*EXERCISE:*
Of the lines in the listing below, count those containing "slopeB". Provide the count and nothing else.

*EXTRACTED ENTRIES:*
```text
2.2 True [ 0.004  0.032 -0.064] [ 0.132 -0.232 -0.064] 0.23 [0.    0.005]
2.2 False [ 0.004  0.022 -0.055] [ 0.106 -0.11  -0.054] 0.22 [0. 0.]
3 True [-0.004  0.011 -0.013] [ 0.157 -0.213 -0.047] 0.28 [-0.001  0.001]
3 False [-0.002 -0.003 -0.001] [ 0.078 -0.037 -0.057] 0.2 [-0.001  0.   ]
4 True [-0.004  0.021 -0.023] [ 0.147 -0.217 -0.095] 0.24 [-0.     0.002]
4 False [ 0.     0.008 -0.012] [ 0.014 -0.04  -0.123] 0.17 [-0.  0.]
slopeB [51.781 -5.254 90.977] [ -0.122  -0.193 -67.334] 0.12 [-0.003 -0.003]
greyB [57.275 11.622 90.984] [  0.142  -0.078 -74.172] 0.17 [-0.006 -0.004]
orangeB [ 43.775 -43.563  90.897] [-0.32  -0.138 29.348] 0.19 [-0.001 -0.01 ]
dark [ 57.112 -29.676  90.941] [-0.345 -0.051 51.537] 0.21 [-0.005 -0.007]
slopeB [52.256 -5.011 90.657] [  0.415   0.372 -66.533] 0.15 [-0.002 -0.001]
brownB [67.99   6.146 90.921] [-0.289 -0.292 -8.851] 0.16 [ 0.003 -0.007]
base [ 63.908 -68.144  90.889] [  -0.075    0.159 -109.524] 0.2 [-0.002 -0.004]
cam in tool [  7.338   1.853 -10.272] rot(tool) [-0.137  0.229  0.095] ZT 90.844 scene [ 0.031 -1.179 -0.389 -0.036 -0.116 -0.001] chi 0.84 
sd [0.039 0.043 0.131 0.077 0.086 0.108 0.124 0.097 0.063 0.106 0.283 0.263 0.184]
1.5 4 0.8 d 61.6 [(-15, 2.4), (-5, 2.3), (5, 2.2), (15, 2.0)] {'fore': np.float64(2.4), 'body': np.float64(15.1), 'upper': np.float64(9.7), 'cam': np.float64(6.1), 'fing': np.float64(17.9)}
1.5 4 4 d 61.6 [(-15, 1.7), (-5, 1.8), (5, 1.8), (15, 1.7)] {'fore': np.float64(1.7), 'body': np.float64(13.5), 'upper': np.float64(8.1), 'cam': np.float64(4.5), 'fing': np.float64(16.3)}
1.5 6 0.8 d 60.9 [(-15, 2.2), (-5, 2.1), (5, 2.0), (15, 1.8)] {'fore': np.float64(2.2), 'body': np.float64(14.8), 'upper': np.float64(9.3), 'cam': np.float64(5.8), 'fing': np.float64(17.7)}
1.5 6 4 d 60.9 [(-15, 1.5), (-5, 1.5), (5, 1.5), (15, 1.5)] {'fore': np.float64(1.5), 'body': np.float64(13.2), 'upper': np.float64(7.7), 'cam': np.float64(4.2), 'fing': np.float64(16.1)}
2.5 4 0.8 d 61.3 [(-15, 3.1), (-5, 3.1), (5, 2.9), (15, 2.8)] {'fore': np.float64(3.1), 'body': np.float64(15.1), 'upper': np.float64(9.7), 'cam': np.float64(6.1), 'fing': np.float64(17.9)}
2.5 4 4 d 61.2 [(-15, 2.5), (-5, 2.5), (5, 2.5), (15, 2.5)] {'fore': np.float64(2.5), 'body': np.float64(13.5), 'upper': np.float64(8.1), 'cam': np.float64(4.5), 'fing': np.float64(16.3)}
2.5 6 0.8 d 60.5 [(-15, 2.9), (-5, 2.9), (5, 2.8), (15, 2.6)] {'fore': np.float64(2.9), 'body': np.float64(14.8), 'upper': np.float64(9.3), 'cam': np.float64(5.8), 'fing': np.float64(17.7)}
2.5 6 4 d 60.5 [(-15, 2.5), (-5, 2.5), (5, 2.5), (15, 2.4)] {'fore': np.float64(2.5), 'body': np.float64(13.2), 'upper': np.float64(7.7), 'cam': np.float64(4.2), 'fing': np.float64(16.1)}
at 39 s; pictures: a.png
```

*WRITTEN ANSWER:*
2